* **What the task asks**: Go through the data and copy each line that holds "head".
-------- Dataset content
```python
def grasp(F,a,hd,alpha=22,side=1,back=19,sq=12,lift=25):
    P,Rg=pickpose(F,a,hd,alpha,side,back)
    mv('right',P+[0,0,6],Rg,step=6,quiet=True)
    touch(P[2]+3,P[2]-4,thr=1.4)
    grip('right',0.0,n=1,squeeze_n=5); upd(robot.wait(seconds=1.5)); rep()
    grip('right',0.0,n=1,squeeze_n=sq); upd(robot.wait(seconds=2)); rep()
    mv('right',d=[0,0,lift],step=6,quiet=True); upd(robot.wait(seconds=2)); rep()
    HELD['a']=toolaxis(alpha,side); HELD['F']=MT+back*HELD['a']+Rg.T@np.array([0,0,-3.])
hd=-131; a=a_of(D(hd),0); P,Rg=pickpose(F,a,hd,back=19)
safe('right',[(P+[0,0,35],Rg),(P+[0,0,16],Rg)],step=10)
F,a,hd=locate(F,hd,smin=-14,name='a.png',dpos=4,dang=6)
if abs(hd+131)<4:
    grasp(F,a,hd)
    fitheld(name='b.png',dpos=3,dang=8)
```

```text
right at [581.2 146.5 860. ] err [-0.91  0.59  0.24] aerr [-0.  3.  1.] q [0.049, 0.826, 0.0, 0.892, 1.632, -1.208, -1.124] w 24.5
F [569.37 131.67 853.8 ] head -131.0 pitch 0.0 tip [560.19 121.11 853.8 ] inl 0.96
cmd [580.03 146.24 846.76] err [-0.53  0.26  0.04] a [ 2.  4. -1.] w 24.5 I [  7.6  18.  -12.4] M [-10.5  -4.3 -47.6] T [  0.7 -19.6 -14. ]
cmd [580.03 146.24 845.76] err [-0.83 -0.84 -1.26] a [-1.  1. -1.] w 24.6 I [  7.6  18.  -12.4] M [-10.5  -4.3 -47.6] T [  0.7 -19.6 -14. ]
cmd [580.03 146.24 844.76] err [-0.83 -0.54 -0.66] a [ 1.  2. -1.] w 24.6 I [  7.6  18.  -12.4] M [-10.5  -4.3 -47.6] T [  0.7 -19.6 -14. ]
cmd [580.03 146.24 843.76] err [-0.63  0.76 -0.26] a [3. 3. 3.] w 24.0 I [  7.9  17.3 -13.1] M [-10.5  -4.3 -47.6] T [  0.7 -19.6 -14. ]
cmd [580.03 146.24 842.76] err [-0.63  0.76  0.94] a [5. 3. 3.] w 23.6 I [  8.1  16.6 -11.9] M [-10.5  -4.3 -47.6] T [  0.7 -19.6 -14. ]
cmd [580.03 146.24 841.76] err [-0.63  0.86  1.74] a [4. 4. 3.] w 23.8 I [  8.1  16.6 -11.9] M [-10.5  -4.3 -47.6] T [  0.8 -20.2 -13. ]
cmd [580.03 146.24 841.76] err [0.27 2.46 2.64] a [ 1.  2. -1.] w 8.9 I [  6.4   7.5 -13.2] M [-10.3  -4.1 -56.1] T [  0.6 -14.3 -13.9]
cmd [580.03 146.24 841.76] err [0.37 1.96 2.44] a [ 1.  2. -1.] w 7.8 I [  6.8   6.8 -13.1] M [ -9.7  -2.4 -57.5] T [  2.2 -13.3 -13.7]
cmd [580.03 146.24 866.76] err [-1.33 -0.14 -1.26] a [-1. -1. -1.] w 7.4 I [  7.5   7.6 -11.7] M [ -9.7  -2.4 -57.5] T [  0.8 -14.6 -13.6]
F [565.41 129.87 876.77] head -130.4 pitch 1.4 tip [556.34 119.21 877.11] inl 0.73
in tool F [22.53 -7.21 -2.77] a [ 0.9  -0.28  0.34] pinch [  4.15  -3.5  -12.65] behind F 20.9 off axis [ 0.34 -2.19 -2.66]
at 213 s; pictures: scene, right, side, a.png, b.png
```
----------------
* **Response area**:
F [569.37 131.67 853.8 ] head -131.0 pitch 0.0 tip [560.19 121.11 853.8 ] inl 0.96
F [565.41 129.87 876.77] head -130.4 pitch 1.4 tip [556.34 119.21 877.11] inl 0.73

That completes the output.